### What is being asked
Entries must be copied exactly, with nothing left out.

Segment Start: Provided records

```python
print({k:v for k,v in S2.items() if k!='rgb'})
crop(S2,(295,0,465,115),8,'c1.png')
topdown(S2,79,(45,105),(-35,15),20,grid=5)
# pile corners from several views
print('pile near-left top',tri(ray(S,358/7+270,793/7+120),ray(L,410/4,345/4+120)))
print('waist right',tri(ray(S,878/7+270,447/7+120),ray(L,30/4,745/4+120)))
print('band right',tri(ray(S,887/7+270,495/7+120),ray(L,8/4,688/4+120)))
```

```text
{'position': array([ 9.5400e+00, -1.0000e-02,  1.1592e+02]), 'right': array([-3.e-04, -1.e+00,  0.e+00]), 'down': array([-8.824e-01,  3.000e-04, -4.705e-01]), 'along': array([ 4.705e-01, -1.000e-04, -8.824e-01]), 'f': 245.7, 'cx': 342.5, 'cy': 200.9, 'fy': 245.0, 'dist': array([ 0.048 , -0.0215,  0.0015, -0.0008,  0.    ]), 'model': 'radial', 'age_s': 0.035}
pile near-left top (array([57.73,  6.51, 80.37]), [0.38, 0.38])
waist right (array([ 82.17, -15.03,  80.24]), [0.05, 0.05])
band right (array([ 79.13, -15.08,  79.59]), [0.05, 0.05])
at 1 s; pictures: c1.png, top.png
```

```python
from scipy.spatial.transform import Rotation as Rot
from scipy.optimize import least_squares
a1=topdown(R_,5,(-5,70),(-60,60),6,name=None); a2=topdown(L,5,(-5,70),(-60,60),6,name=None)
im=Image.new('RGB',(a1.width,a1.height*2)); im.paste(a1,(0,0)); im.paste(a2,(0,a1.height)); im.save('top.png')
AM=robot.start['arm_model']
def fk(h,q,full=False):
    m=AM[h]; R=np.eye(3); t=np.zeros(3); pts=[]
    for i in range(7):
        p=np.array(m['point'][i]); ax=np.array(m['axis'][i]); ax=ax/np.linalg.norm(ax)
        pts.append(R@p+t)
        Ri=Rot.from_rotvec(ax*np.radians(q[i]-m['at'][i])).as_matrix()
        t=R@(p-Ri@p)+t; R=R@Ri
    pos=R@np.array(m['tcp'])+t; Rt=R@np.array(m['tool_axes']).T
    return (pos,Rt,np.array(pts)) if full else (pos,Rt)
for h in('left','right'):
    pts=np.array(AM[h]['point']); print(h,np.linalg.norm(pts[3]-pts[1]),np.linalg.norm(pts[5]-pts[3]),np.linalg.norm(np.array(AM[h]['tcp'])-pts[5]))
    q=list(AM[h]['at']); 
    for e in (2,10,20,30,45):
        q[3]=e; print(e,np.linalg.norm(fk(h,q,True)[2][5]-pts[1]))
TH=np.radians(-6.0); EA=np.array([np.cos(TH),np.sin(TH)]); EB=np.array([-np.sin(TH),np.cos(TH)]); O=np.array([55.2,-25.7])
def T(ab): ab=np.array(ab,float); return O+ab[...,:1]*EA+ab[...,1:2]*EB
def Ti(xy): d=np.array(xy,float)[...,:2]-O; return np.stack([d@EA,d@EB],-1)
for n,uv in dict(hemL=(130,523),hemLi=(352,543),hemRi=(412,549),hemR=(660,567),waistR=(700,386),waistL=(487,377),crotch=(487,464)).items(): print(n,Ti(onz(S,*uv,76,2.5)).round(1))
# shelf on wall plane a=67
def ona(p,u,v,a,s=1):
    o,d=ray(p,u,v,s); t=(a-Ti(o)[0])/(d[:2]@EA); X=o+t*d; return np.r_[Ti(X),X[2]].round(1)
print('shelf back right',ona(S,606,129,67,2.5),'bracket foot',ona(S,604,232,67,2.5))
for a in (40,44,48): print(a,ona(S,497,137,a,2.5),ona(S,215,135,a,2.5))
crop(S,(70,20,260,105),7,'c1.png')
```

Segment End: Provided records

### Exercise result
```python
print({k:v for k,v in S2.items() if k!='rgb'})
crop(S2,(295,0,465,115),8,'c1.png')
topdown(S2,79,(45,105),(-35,15),20,grid=5)
# pile corners from several views
print('pile near-left top',tri(ray(S,358/7+270,793/7+120),ray(L,410/4,345/4+120)))
print('waist right',tri(ray(S,878/7+270,447/7+120),ray(L,30/4,745/4+120)))
print('band right',tri(ray(S,887/7+270,495/7+120),ray(L,8/4,688/4+120)))
```

```text
{'position': array([ 9.5400e+00, -1.0000e-02,  1.1592e+02]), 'right': array([-3.e-04, -1.e+00,  0.e+00]), 'down': array([-8.824e-01,  3.000e-04, -4.705e-01]), 'along': array([ 4.705e-01, -1.000e-04, -8.824e-01]), 'f': 245.7, 'cx': 342.5, 'cy': 200.9, 'fy': 245.0, 'dist': array([ 0.048 , -0.0215,  0.0015, -0.0008,  0.    ]), 'model': 'radial', 'age_s': 0.035}
pile near-left top (array([57.73,  6.51, 80.37]), [0.38, 0.38])
waist right (array([ 82.17, -15.03,  80.24]), [0.05, 0.05])
band right (array([ 79.13, -15.08,  79.59]), [0.05, 0.05])
at 1 s; pictures: c1.png, top.png
```

```python
from scipy.spatial.transform import Rotation as Rot
from scipy.optimize import least_squares
a1=topdown(R_,5,(-5,70),(-60,60),6,name=None); a2=topdown(L,5,(-5,70),(-60,60),6,name=None)
im=Image.new('RGB',(a1.width,a1.height*2)); im.paste(a1,(0,0)); im.paste(a2,(0,a1.height)); im.save('top.png')
AM=robot.start['arm_model']
def fk(h,q,full=False):
    m=AM[h]; R=np.eye(3); t=np.zeros(3); pts=[]
    for i in range(7):
        p=np.array(m['point'][i]); ax=np.array(m['axis'][i]); ax=ax/np.linalg.norm(ax)
        pts.append(R@p+t)
        Ri=Rot.from_rotvec(ax*np.radians(q[i]-m['at'][i])).as_matrix()
        t=R@(p-Ri@p)+t; R=R@Ri
    pos=R@np.array(m['tcp'])+t; Rt=R@np.array(m['tool_axes']).T
    return (pos,Rt,np.array(pts)) if full else (pos,Rt)
for h in('left','right'):
    pts=np.array(AM[h]['point']); print(h,np.linalg.norm(pts[3]-pts[1]),np.linalg.norm(pts[5]-pts[3]),np.linalg.norm(np.array(AM[h]['tcp'])-pts[5]))
    q=list(AM[h]['at']); 
    for e in (2,10,20,30,45):
        q[3]=e; print(e,np.linalg.norm(fk(h,q,True)[2][5]-pts[1]))
TH=np.radians(-6.0); EA=np.array([np.cos(TH),np.sin(TH)]); EB=np.array([-np.sin(TH),np.cos(TH)]); O=np.array([55.2,-25.7])
def T(ab): ab=np.array(ab,float); return O+ab[...,:1]*EA+ab[...,1:2]*EB
def Ti(xy): d=np.array(xy,float)[...,:2]-O; return np.stack([d@EA,d@EB],-1)
for n,uv in dict(hemL=(130,523),hemLi=(352,543),hemRi=(412,549),hemR=(660,567),waistR=(700,386),waistL=(487,377),crotch=(487,464)).items(): print(n,Ti(onz(S,*uv,76,2.5)).round(1))
# shelf on wall plane a=67
def ona(p,u,v,a,s=1):
    o,d=ray(p,u,v,s); t=(a-Ti(o)[0])/(d[:2]@EA); X=o+t*d; return np.r_[Ti(X),X[2]].round(1)
print('shelf back right',ona(S,606,129,67,2.5),'bracket foot',ona(S,604,232,67,2.5))
for a in (40,44,48): print(a,ona(S,497,137,a,2.5),ona(S,215,135,a,2.5))
crop(S,(70,20,260,105),7,'c1.png')
```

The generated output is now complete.